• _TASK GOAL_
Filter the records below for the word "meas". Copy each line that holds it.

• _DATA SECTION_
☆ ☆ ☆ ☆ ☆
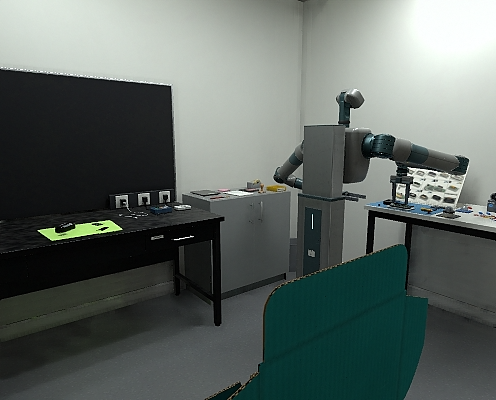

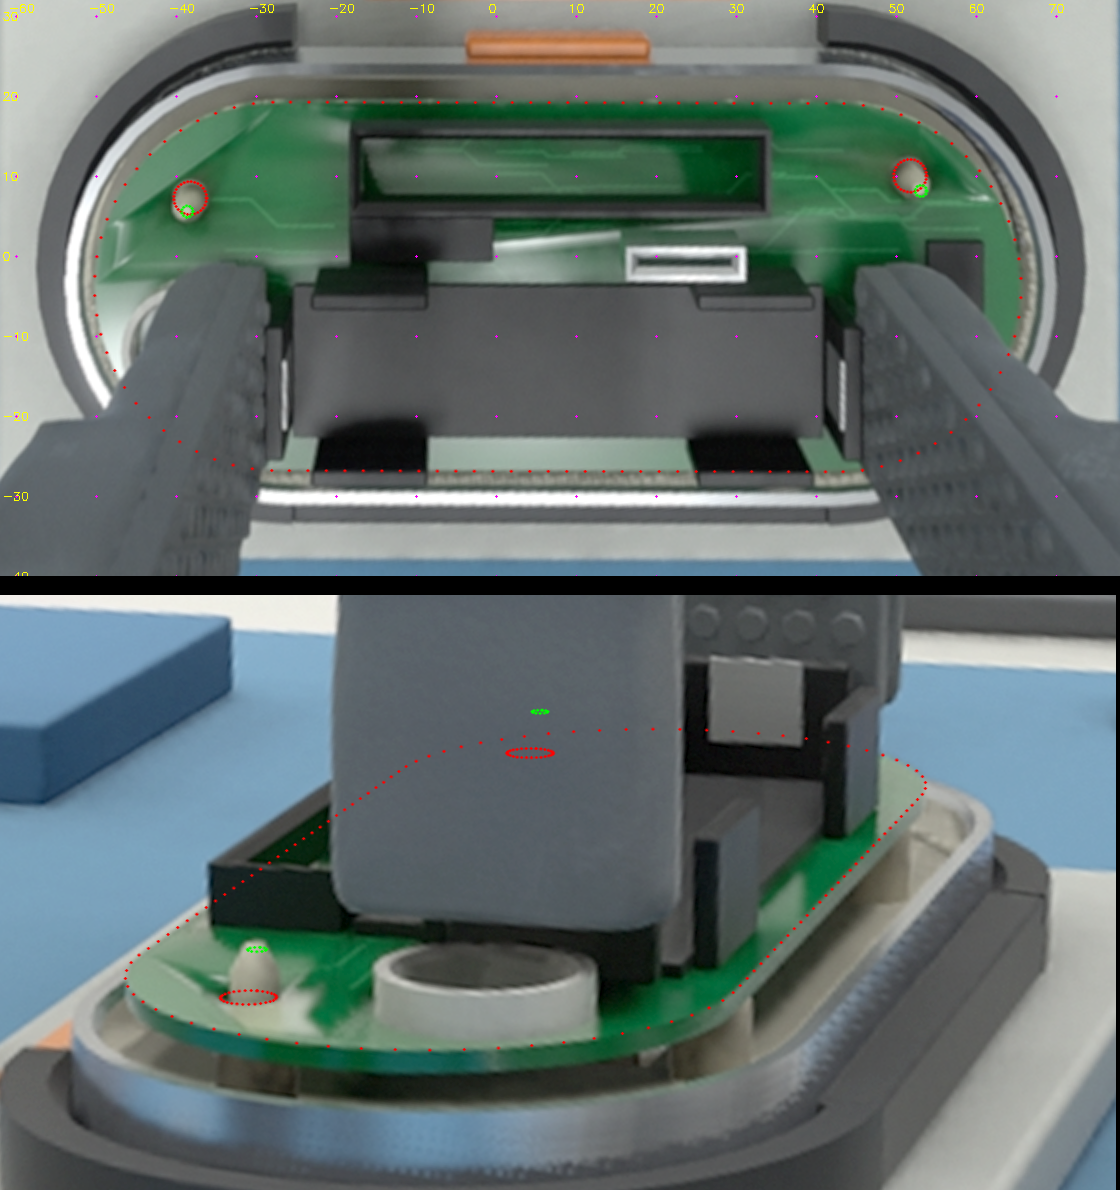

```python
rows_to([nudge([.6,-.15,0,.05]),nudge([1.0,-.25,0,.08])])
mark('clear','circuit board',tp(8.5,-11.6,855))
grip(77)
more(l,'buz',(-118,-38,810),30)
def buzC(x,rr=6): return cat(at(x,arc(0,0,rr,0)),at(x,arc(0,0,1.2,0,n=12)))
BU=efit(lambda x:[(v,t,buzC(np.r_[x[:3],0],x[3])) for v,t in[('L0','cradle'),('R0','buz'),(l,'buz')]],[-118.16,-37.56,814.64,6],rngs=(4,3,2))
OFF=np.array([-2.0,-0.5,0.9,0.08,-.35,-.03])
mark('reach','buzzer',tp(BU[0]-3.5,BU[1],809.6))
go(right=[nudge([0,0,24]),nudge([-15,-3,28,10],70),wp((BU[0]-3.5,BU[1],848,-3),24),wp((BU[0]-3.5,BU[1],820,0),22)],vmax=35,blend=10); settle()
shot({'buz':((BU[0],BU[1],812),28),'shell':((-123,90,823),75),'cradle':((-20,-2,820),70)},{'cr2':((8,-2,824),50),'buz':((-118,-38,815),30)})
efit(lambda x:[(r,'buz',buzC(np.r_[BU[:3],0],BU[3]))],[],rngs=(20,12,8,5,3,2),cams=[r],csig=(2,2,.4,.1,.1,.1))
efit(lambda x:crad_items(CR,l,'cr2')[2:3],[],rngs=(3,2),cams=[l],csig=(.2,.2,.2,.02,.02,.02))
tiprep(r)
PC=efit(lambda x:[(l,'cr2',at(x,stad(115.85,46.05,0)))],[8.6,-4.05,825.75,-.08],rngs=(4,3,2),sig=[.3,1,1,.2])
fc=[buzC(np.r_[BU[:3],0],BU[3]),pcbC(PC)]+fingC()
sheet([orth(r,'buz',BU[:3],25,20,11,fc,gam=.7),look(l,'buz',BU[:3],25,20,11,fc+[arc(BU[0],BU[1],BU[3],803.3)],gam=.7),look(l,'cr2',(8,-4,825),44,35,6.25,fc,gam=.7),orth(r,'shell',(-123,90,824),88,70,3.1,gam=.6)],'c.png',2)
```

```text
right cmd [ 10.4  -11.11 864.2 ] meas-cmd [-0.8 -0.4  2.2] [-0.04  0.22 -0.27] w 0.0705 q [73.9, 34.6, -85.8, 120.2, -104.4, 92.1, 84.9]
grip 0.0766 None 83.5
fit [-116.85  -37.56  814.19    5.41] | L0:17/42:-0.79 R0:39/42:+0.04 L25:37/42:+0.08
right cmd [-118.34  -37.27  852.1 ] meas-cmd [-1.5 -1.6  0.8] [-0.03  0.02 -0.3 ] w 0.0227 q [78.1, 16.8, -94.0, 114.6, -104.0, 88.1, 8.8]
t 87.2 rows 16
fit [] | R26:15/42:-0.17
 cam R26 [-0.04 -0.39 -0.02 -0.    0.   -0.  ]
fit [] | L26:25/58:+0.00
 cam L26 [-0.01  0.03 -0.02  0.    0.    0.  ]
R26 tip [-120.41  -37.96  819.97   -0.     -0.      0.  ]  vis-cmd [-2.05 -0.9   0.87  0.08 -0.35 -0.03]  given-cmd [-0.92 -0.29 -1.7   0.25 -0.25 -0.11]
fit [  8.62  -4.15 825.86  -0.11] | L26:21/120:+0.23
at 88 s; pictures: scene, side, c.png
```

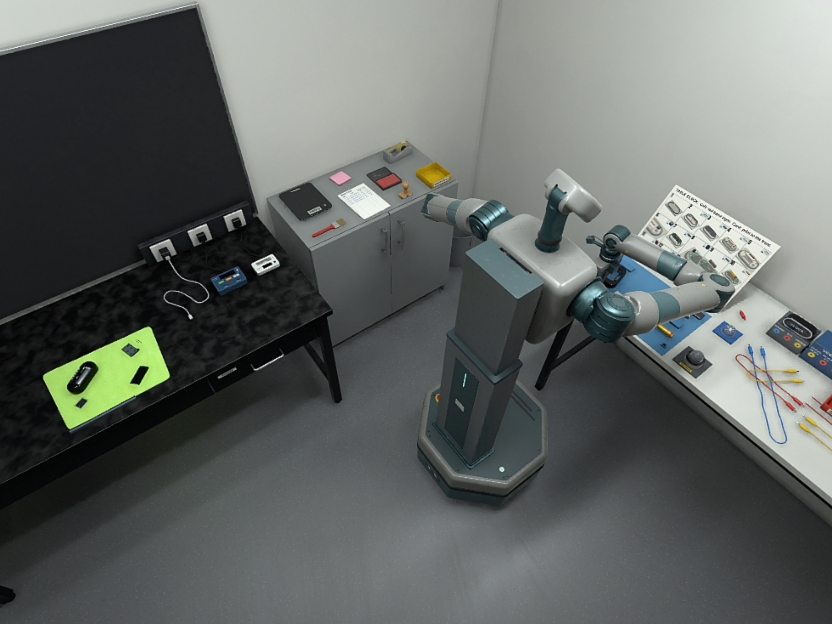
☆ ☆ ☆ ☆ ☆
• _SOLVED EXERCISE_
right cmd [ 10.4  -11.11 864.2 ] meas-cmd [-0.8 -0.4  2.2] [-0.04  0.22 -0.27] w 0.0705 q [73.9, 34.6, -85.8, 120.2, -104.4, 92.1, 84.9]
right cmd [-118.34  -37.27  852.1 ] meas-cmd [-1.5 -1.6  0.8] [-0.03  0.02 -0.3 ] w 0.0227 q [78.1, 16.8, -94.0, 114.6, -104.0, 88.1, 8.8]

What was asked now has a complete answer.